Коува задавался философским вопросом: «Да, куропатка была немолода и не привыкла летать столько, сколько я, можете сказать, что в ее разорванных легких повинна моя глупость или тупость, или то, что, будучи взрослым, я вел себя, как ребенок, но скажите вот что: разве на излете жизни желания должны умереть? Если в этом возрасте кто-то загорится мечтой путешествовать по миру, или захочет выучить какой-то язык, или вознамерится освоить кулинарное искусство или любое другое, его нужно осадить, мол, что толку-то теперь? Или нужно уважать его желания? Даже если от этого может прерваться его дыхание и прервется? Будет ли спать спокойно?» От этих размышлений у Коувы защемило сердце: «Да, если бы добрались до Старшего, и она смогла бы увидеть уцелевшие там леса и рощи, а потом умерла, сейчас бы не было этих вздохов сожаления». Потом он стал утешать себя: «Но я смог выполнить ее желание и не дал упасть лицом вниз – она спускалась, как королева, и лежала под небесами, полная достоинства. Точь-в-точь как Мама, когда прилетела пуля…»

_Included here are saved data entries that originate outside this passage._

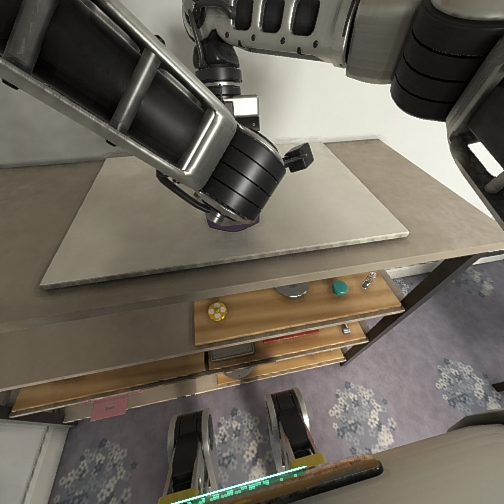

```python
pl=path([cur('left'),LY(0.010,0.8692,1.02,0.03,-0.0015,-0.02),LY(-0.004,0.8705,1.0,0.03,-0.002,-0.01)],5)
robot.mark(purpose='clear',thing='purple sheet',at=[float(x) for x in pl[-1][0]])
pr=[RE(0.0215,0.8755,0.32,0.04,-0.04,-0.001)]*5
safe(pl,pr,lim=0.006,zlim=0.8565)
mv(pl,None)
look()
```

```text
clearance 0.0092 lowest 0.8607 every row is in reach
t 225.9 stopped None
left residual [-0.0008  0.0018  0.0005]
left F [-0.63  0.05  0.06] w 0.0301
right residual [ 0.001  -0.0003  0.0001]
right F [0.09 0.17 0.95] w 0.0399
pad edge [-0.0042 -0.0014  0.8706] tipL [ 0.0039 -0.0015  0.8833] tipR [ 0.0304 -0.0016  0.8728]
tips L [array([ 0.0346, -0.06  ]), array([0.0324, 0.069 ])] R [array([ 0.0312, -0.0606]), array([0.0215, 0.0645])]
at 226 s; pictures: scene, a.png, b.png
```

На этом месте оба деда расправляют свои крылья, а их внуки и правнуки прекращают свои игры и собираются вокруг них. С удивлением дослушивают историю до конца, а самые маленькие непроизвольно вытягивают руки и крылья, как будто хотят стать вертолетом, резко подпрыгивают вверх, а потом, как в замедленной съемке, планируют вниз с королевским достоинством и довольной улыбкой, глаза гордо устремлены ввысь, руки обнимают небо, медленно приземляются на спину и, когда касаются поверхности, перепрыгивают невидимую границу – дети ложатся на другой стороне.
Дети встают и возвращаются к своим повседневным играм. Коува и Али Анвар остаются одни со своими мыслями. Коува думает: «Как бы то ни было, я все рассказал Старшему, и с годами он стал выглядеть спокойнее». Это было правдой. Увидев Коуву, Старший действительно обрадовался, как будто обрел поддержку в старости. Однажды, пока никто не видел, он слегка погладил его по шее. «Кар-кар!» – удивленно прокричал тот. «Устал?» – спросил Старший заботливо. Как будто знал, что тот прилетел издалека. В новой пластиковой чашке принес ему воды. И Коува попил из его рук. С годами дружба крепчала, и теперь они играли со старым теннисным мячом. Старший катал мяч из стороны в сторону, а Коува толкал его клювом. Когда Коува уставал, он останавливался и, каркая, читал Старшему лекцию о разных техниках удара ногой. «Только одно желание осталось у меня, – говорил Коува, широко раскрыв клюв. – Один раз, всего один раз я хотел сделать кик, не крылом, а вот этой лапой. Но все поймут неправильно».